Hace poco se presentó en el Castillo de Chapultepec el resultado, en forma de libro de gran formato (Encuentro México y Francia. Innovación y Uso de la Tecnología en la Conservación del Patrimonio Cultural) del coloquio que tuvo lugar en México, en febrero del año pasado: 7 mesas redondas, 29 ponencias, cuatro conferencias magistrales con la participación de 55 panelistas. Instituciones y empresas de los dos países participaron e hicieron posible el encuentro, desde las Secretarías de Cultura y las embajadas hasta el INAH, pasando por la Asociación de Alumni México-Francia, y los Colegios de Ingenieros civiles de México y Puebla. Así abrieron un espacio de diálogo entre los dos países (que celebran en el presente año el bicentenario de sus relaciones diplomáticas, 1826-2026) para compartir experiencias y conocimientos sobre el uso de las técnicas de vanguardia en la protección, conservación y restauración del patrimonio cultural.

Entre las 33 ponencias y conferencias se puede señalar —de manera inevitablemente injusta— la reconstrucción de la catedral Notre Dame de París (“La ciencia en acción”), la intervención en la cúpula de Nuestra Señora de los Ángeles, de la colonia Guerrero en la Ciudad de México, el diagnóstico a través de los métodos geofísicos, la fotogrametría digital, la cooperación efectiva entre los dos países y la necesaria divulgación del patrimonio cultural. Los estudios de numerosos casos concretos demuestran que nuestro futuro estará mejor cimentado si trabajamos juntos, como de hecho se ha empezado desde el temblor de 2017, para conservar el legado de nuestros antepasados pensando en las generaciones futuras. Los participantes sentaron las bases para futuras colaboraciones entre los dos países. Por cierto, el Encuentro de 2025 fue visto en muchos estados mexicanos, en Francia, Argentina, Centroamérica y otros países.
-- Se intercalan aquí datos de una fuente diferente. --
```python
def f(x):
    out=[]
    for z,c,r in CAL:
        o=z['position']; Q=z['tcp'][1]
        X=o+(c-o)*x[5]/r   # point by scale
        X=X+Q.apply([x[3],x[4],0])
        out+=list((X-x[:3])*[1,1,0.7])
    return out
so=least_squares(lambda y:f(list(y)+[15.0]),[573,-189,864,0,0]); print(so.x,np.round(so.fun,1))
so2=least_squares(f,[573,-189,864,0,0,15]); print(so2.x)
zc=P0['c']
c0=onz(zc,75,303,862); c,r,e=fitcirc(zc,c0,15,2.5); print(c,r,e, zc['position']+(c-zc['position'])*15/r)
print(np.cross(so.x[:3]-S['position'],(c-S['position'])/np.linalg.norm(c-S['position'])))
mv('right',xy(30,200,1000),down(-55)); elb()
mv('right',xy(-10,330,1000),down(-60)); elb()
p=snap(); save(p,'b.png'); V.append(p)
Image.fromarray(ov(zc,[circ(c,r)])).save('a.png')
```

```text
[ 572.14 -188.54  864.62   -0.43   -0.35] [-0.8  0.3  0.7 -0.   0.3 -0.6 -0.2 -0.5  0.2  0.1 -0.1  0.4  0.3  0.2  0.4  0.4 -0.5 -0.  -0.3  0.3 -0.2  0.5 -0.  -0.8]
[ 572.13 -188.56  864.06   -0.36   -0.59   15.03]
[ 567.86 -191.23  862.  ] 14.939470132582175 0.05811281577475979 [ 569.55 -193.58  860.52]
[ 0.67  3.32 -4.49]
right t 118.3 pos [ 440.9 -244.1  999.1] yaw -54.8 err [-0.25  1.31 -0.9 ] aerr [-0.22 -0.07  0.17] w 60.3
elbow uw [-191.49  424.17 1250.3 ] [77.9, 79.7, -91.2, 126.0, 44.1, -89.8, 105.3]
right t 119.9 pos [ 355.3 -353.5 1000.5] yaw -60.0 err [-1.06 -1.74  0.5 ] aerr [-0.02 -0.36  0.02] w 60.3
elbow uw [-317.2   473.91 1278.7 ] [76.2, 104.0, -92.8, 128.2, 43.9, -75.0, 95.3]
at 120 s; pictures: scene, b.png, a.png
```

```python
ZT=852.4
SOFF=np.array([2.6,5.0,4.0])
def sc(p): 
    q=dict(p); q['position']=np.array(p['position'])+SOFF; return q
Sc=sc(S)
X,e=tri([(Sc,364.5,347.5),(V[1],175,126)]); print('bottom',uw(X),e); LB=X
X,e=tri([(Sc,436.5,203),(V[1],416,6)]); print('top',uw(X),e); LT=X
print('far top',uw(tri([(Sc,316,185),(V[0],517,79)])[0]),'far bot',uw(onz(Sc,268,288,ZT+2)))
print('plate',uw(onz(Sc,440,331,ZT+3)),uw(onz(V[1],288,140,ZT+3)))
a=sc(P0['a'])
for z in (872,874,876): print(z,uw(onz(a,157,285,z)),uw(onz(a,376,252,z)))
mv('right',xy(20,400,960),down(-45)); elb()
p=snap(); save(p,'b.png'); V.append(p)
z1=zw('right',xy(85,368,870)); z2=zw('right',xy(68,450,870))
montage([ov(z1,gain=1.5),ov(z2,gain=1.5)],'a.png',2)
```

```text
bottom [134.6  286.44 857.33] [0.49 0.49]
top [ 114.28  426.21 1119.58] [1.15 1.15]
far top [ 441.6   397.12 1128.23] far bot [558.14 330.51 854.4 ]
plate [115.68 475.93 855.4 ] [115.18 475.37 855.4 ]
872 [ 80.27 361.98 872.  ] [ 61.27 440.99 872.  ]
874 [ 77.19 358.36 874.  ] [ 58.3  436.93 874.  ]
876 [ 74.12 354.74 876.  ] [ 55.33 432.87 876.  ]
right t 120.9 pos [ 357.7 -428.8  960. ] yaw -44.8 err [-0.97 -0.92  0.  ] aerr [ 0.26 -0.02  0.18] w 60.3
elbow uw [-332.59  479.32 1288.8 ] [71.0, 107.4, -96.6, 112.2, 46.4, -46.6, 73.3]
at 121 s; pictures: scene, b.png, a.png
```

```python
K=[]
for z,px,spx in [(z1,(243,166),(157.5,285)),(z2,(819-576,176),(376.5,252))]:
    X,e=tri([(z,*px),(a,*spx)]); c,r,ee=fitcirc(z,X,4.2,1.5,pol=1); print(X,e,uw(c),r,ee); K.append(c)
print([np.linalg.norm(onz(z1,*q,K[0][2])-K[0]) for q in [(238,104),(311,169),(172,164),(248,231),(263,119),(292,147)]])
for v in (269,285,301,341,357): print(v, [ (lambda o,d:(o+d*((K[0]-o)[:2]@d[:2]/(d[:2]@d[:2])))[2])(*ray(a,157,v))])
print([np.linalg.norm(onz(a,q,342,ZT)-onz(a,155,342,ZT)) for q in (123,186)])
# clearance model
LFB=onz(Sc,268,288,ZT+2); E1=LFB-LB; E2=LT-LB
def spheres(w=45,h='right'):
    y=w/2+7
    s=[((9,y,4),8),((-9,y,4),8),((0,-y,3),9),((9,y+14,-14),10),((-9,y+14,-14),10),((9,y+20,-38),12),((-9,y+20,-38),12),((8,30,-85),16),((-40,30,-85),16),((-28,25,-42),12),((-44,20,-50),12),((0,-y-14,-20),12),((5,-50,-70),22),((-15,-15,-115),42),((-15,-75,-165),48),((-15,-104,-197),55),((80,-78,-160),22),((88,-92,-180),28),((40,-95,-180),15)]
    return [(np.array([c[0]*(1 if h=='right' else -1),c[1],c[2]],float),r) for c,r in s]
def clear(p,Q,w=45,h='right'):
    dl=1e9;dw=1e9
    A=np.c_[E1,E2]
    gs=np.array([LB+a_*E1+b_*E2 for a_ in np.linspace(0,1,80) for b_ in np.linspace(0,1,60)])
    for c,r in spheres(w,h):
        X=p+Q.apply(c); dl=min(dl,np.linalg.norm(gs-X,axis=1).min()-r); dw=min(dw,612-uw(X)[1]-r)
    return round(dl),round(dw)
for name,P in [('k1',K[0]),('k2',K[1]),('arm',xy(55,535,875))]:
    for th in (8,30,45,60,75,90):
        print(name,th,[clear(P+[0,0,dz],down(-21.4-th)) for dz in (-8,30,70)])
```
​Sumo interés presenta la ponencia de gran actualidad intitulada “Riesgos geotécnicos y patrimonio cultural en la ciudad de México”, en la Mesa “Anticipación y gestión de riesgos: la vulnerabilidad sísmica en México y Francia”. Nuestra capital, por encontrarse sobre suelos blandos en zona sísmica, está sometida a temblores y hundimiento, fenómenos agravados por el cambio climático y el sobre-turismo: cada fiesta, cada concierto que junta multitudes en el Zócalo, provoca un hundimiento mayor.

​La reconstrucción de Notre Dame de París ofrece un excelente ejemplo del uso de las nuevas tecnologías y vale la pena señalar, sin chovinismo, el trabajo del arquitecto mexicano Alejandro Arredondo, especialista en el modelado de información de construcción; él dirigió el equipo que desarrolló la maqueta tridimensional para reconstruir muros, techos y bóvedas. La innovación tecnológica abre un mundo de nuevas posibilidades para estudiar, restaurar y difundir los bienes culturales: escáneres láser, fotogrametría digital, drones etc. Se evidencian los avances, pero también los desafíos inmediatos y a futuros.

​México y Francia tienen una larga tradición de cooperación cultural; ambas naciones son orgullosas del patrimonio cultural que heredaron como testimonio del pasado y fundamento de su personalidad. La tecnología aplicada al patrimonio se encuentra al servicio de la comunidad para sustentar los valores que definen nuestras sociedades. Al final del encuentro de 2025 y de la presentación del libro, el 18 de mayo pasado, pudimos medir hasta que punto compartimos problemas y su resolución en materia de patrimonio. El último orador concluyó: “Deseo fervientemente que México y Francia colaboren a gran escala, y con el resto del mundo”. Especialmente frente al cambio climático y sus efectos sobre el patrimonio cultural. “En los años que vienen, es un tema global a nivel mundial”.